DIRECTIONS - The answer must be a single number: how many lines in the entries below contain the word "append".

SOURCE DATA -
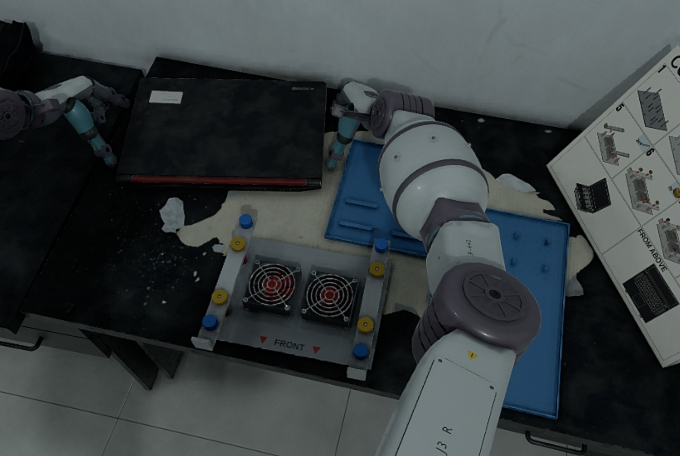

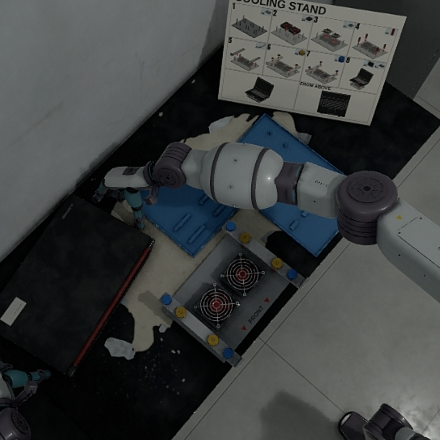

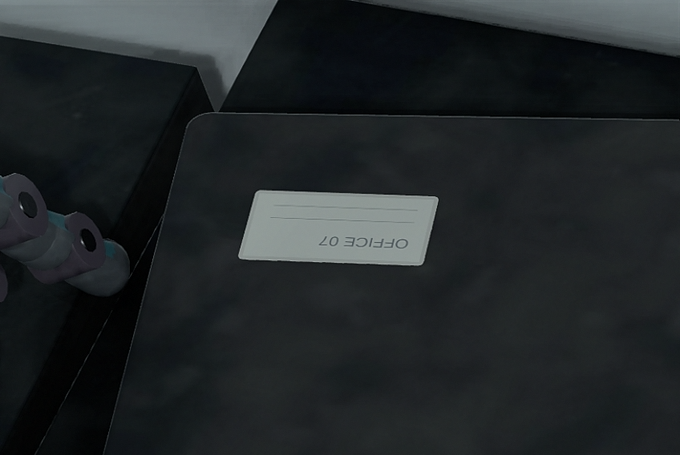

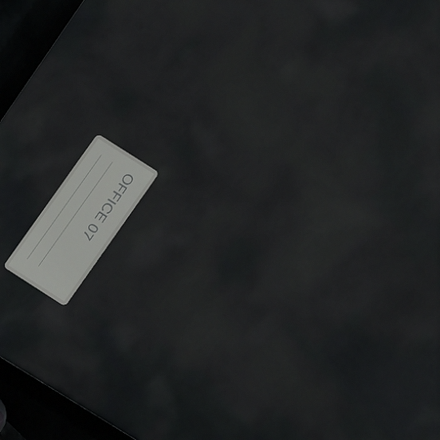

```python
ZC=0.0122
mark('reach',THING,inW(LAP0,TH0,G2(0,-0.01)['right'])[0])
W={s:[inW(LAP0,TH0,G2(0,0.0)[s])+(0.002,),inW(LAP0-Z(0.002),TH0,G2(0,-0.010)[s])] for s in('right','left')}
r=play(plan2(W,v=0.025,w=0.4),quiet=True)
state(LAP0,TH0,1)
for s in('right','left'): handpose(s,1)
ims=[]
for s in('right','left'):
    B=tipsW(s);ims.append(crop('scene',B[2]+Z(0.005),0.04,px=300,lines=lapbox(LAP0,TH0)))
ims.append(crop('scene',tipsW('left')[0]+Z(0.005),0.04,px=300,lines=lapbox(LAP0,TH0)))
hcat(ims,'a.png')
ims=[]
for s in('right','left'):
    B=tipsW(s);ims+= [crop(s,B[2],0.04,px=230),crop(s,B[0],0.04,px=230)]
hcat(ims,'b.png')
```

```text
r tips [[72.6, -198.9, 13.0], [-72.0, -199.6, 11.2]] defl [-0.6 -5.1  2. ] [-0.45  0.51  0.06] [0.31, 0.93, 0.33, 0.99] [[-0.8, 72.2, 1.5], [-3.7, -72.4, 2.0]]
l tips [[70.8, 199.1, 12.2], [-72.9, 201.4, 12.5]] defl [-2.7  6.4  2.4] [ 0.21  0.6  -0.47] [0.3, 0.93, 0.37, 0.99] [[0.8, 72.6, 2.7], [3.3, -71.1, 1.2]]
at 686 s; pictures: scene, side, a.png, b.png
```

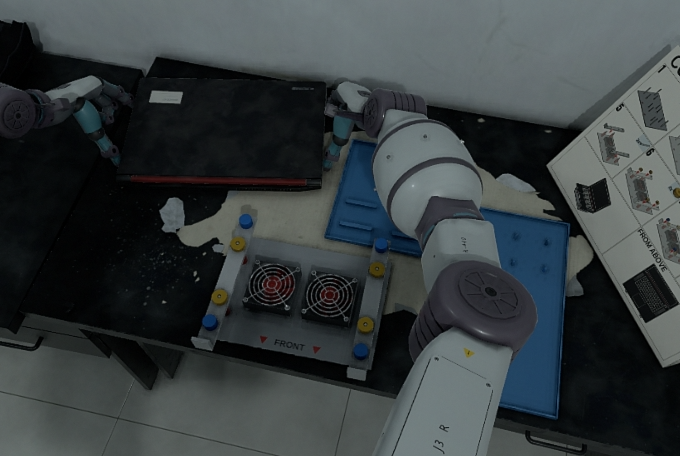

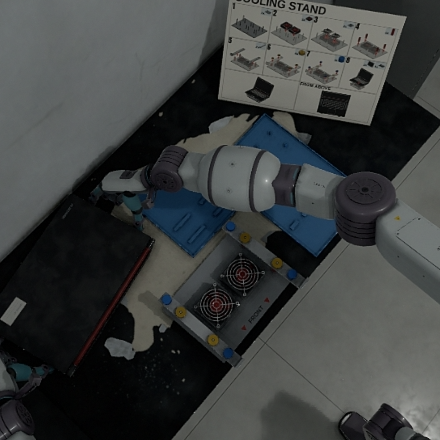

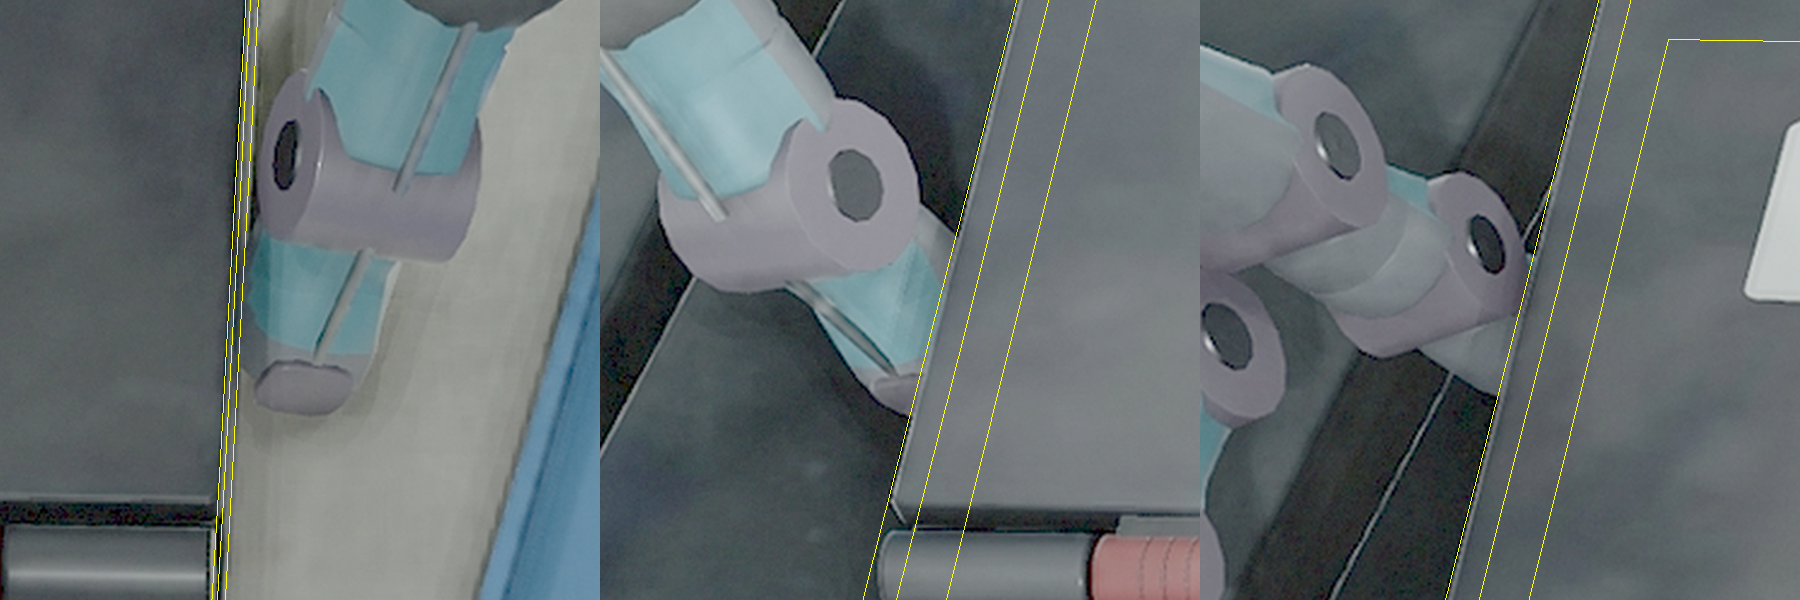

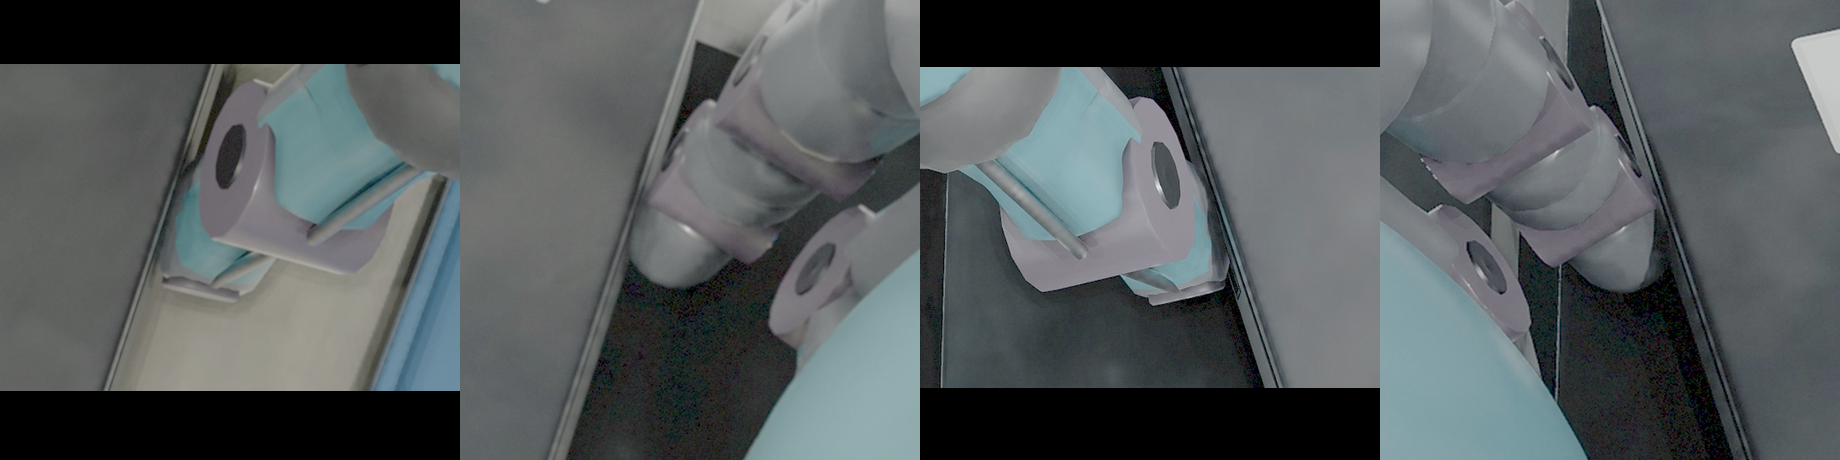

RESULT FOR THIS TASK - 2